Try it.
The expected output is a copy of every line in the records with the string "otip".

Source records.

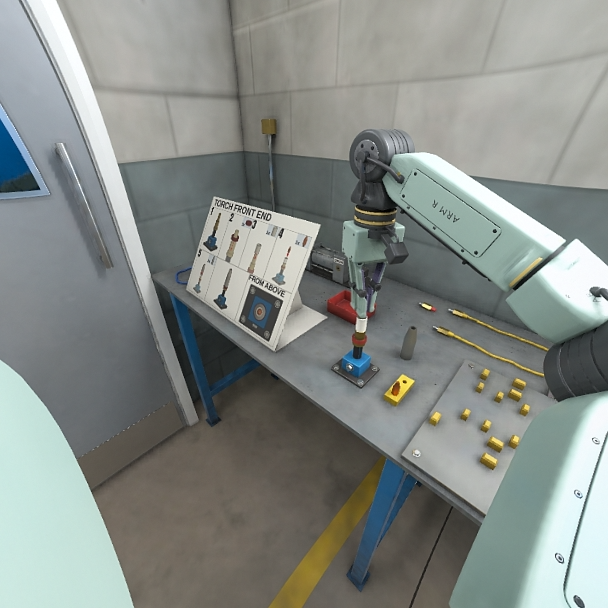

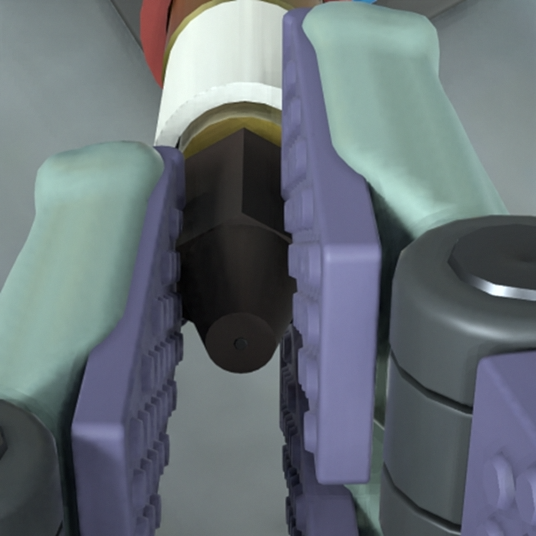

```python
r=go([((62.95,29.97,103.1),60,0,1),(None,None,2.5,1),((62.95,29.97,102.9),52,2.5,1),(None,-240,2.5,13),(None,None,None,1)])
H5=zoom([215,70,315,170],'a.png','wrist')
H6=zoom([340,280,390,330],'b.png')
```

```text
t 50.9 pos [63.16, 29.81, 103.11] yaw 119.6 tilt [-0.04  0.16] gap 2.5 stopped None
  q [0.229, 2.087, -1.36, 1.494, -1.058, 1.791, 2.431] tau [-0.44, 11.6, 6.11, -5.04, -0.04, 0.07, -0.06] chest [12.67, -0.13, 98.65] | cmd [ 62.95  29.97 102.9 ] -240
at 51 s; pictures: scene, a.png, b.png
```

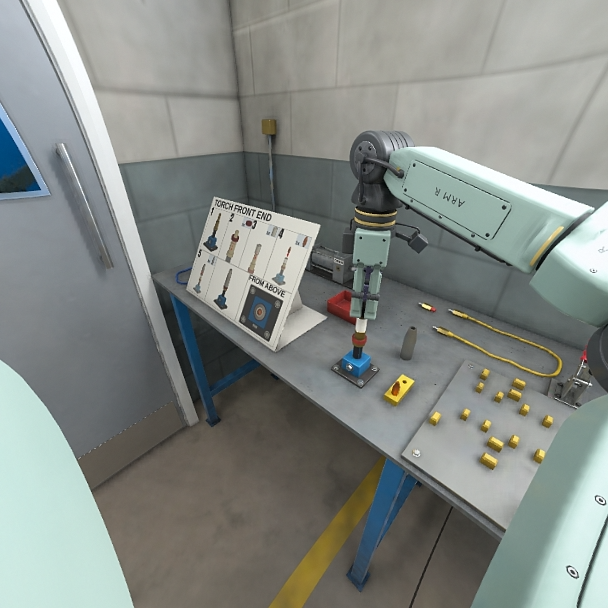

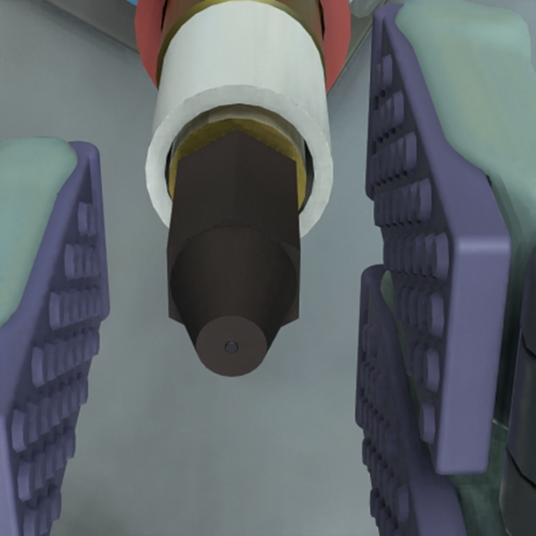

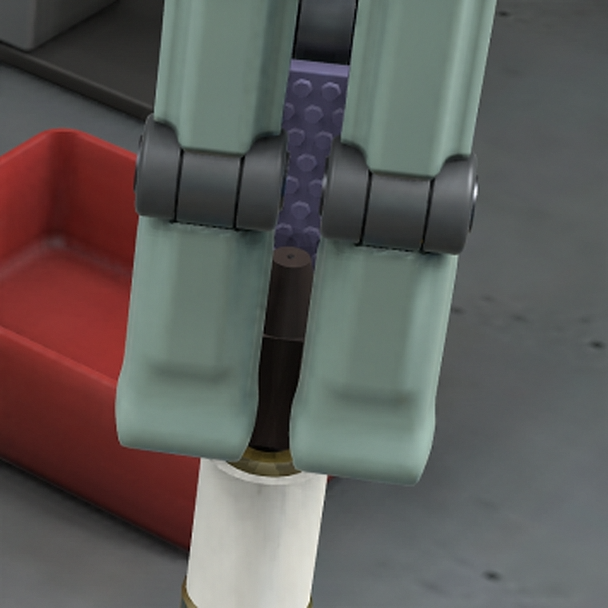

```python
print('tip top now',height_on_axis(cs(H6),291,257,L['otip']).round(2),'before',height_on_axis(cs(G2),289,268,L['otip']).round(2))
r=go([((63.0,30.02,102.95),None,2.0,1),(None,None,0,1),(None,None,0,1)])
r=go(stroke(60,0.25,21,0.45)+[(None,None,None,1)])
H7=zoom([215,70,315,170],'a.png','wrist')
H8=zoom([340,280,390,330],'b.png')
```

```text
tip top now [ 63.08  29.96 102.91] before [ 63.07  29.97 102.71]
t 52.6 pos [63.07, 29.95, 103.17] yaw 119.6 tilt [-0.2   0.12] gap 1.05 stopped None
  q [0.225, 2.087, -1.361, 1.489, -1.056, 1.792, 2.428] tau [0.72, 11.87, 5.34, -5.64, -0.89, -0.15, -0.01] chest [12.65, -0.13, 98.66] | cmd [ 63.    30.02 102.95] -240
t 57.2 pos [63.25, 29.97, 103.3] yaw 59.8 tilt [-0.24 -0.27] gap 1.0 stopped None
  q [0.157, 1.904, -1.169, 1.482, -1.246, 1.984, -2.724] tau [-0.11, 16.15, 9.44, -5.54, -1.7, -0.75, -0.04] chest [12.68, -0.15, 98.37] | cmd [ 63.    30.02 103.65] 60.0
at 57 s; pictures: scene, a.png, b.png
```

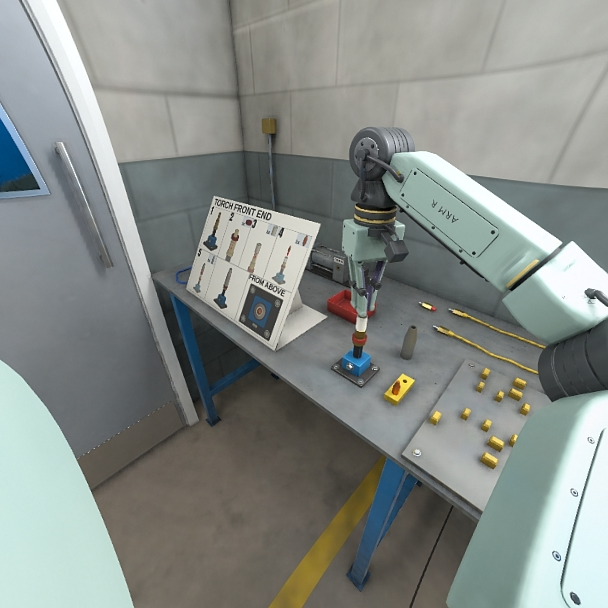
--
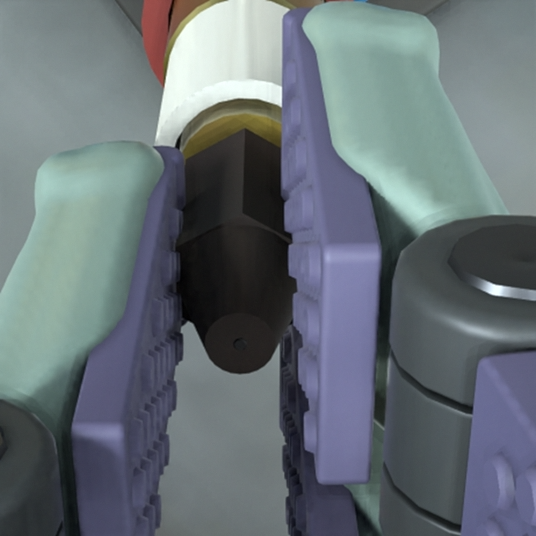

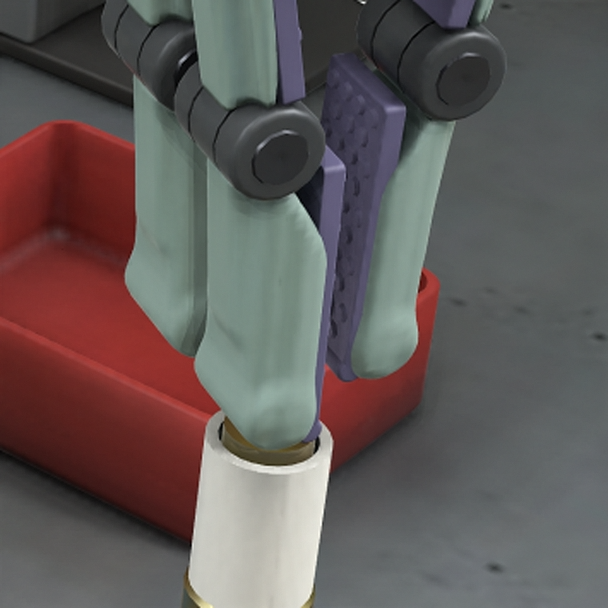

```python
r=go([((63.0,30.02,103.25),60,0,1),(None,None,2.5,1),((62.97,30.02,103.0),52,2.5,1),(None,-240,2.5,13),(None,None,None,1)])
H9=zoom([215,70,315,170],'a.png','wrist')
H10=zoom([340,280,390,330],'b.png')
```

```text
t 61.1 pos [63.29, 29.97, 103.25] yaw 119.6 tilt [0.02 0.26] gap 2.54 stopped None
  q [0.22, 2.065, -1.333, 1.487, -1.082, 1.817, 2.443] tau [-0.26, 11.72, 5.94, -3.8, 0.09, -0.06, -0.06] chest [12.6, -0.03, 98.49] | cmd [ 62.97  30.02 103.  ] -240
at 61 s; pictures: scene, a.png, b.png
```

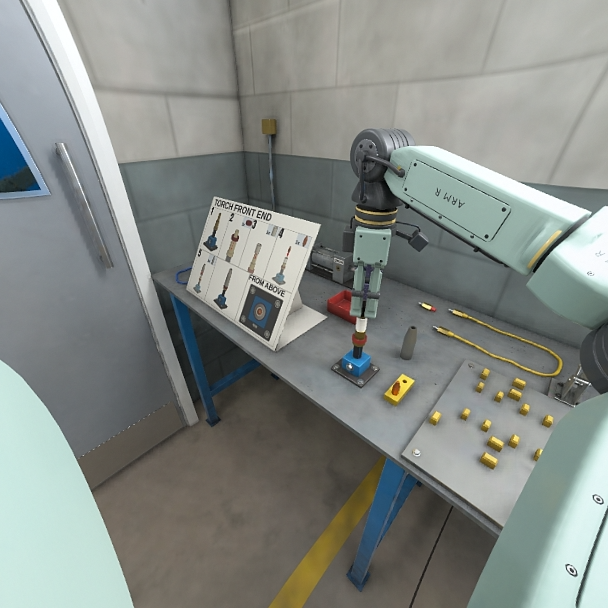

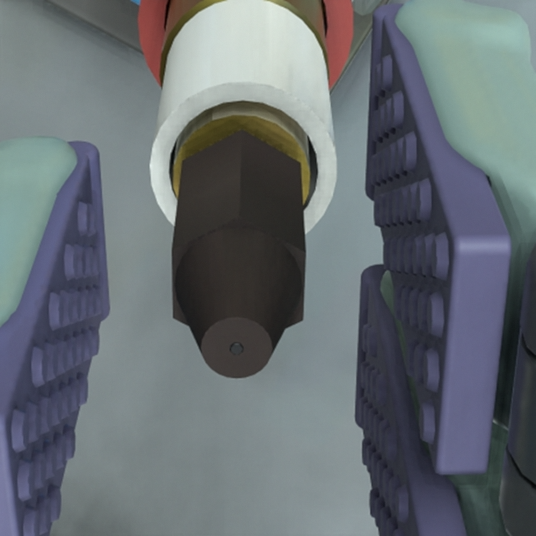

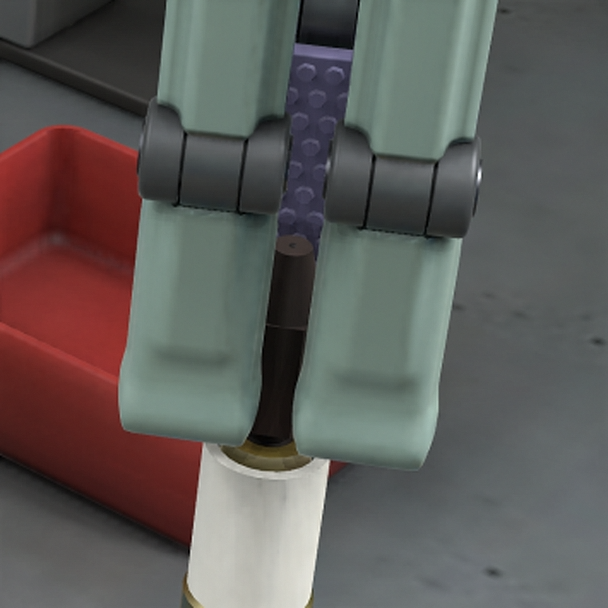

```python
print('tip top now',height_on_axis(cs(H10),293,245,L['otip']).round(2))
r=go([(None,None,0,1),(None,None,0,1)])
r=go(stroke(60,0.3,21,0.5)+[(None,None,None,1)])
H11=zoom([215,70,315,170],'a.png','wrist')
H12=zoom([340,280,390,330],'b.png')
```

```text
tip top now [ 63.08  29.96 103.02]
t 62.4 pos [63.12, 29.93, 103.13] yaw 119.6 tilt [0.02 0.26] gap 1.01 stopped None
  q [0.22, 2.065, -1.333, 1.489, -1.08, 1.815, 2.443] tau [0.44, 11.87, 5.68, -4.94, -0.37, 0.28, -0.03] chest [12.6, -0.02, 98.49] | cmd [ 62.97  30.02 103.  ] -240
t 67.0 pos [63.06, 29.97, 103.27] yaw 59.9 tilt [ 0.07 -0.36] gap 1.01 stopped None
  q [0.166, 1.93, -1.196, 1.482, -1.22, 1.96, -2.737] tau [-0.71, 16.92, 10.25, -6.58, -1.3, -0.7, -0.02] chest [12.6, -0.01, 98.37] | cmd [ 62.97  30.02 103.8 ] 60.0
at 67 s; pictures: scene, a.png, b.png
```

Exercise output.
print('tip top now',height_on_axis(cs(H6),291,257,L['otip']).round(2),'before',height_on_axis(cs(G2),289,268,L['otip']).round(2))
print('tip top now',height_on_axis(cs(H10),293,245,L['otip']).round(2))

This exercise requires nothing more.